Четыре дня спустя меня навестил директор театра Порт-Сен-Мартен; положение его театра было гораздо хуже моего, и умирающий, сидя в изножье моей постели, просил выздоравливающего о помощи. Господин Арель заявил мне, что не позднее чем через две недели, и это крайний срок, ему нужна пьеса, способная принести театру по меньшей мере пятьдесят тысяч экю дохода; желая склонить меня к согласию, он прибавил, что то лихорадочное состояние, в каком я пребывал, необычайно способствует игре воображения, ибо следствием его является умственное возбуждение.
Этот довод показался мне настолько убедительным, что я немедля сел за работу, и спустя неделю, вместо отпущенных мне двух, пьеса была готова; сборы театра составили сто тысяч экю вместо желанных пятидесяти; правда, я чуть было не лишился рассудка.
Этот каторжный труд мало способствовал моему выздоровлению, и, когда стало известно о смерти генерала Ламарка, я еще был так слаб, что с трудом мог держаться на ногах.

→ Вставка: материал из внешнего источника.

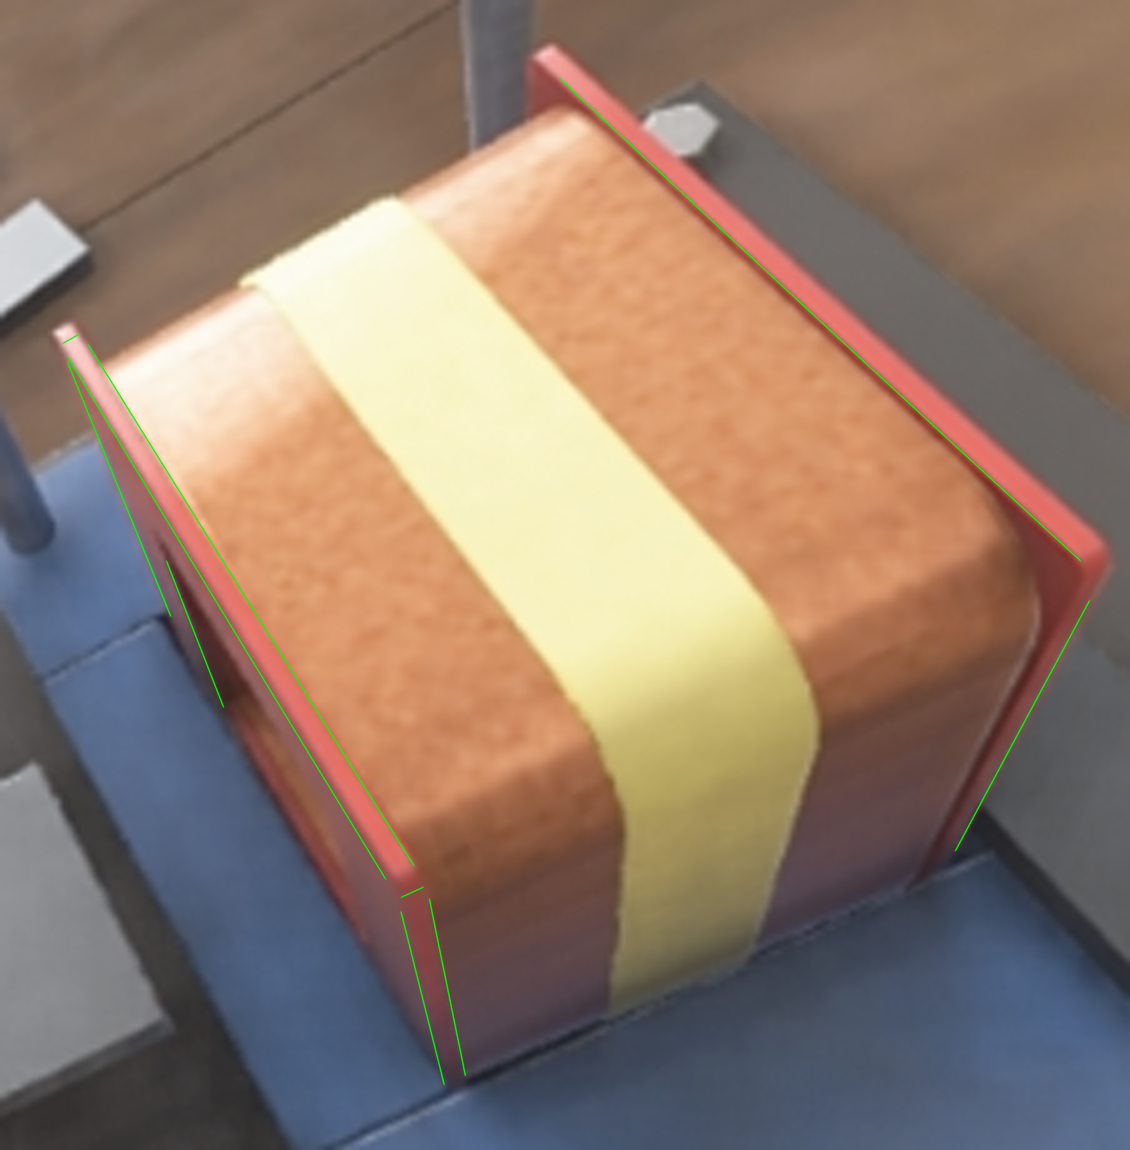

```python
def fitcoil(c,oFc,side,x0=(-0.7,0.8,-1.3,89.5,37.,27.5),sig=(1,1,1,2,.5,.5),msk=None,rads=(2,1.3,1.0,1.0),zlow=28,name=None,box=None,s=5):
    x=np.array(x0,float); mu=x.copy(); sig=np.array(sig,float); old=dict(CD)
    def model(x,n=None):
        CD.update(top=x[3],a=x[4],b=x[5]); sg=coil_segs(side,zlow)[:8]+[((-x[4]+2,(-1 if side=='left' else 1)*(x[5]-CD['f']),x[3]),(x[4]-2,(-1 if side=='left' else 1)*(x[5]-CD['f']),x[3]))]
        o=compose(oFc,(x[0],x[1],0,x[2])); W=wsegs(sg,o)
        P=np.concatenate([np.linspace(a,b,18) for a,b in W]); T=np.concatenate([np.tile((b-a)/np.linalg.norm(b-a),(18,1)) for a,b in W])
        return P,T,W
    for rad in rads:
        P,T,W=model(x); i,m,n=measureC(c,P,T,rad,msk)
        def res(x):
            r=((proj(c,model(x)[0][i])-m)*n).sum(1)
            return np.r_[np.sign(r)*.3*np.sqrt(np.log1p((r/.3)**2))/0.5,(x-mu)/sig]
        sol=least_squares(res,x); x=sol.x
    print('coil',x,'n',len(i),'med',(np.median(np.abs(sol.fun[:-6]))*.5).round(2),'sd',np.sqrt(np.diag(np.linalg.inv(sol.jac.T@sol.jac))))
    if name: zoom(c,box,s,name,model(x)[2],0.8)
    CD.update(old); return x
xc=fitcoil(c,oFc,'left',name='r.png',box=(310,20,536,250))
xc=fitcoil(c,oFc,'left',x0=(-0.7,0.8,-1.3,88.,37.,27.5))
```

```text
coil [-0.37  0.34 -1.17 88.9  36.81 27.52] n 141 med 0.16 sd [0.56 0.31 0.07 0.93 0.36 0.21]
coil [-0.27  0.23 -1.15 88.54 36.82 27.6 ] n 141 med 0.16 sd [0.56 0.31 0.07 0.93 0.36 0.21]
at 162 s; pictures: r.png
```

На следующий день по просьбе семьи покойного я был назначен одним из распорядителей погребальной процессии. Мне было поручено проследить, чтобы артиллерия национальной гвардии, в которой я состоял, заняла в кортеже то место, какое ей полагается в соответствии с требованиями воинской иерархии.
Весь Париж видел, как двигалась эта величественная процессия, отличавшаяся строгостью, благоговейной отрешенностью и духом патриотизма. Кто превратил этот строгий порядок в беспорядок, эту благоговейную отрешенность в ярость, а дух патриотизма в дух мятежа? Я этого не знаю, да и не желаю этого знать вплоть до того дня, когда Июльская монархия даст свой отчет Богу, как Карл IX, или народу, как Людовик XVI.

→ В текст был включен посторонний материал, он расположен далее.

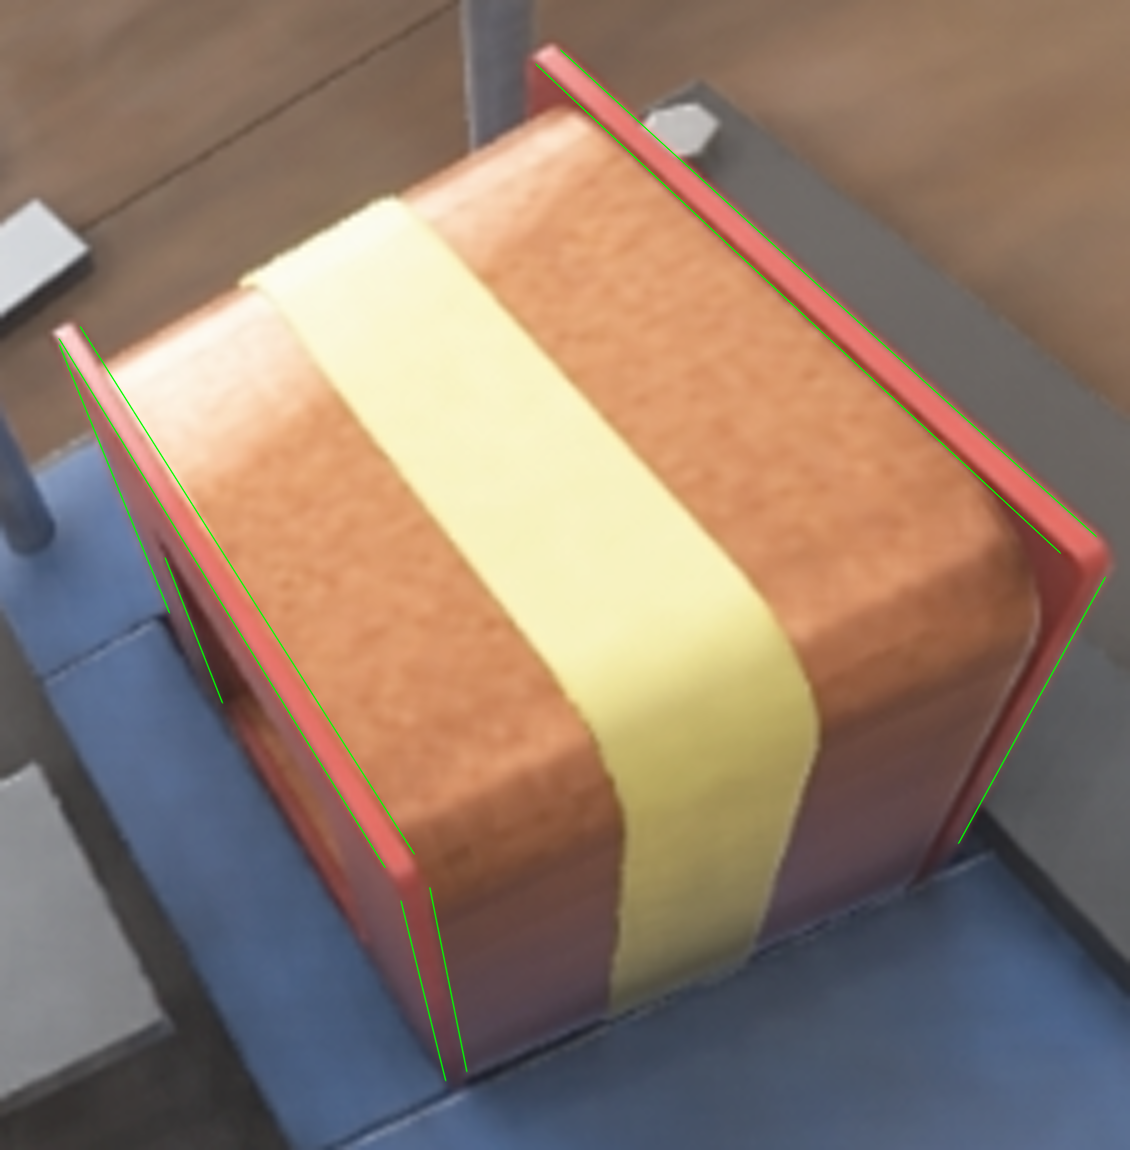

Девятого июня я прочитал в одной легитимистской газете, что меня схватили с оружием в руках в бою на улице Клуатр-Сен-Мерри, ночью я предстал перед военным судом и был расстрелян в три часа утра.
Это известие носило вполне официальный характер, а поскольку рассказ о моей казни (впрочем, было отмечено, что я держался с редкостным мужеством) изобиловал таким множеством подробностей и сведения исходили от такого надежного источника, что на мгновение меня самого охватили сомнения; к тому же чувствовалось, что редактор совершенно убежден в достоверности этой новости — впервые он одобрительно отозвался обо мне в своем издании: было очевидно, что он считает меня умершим.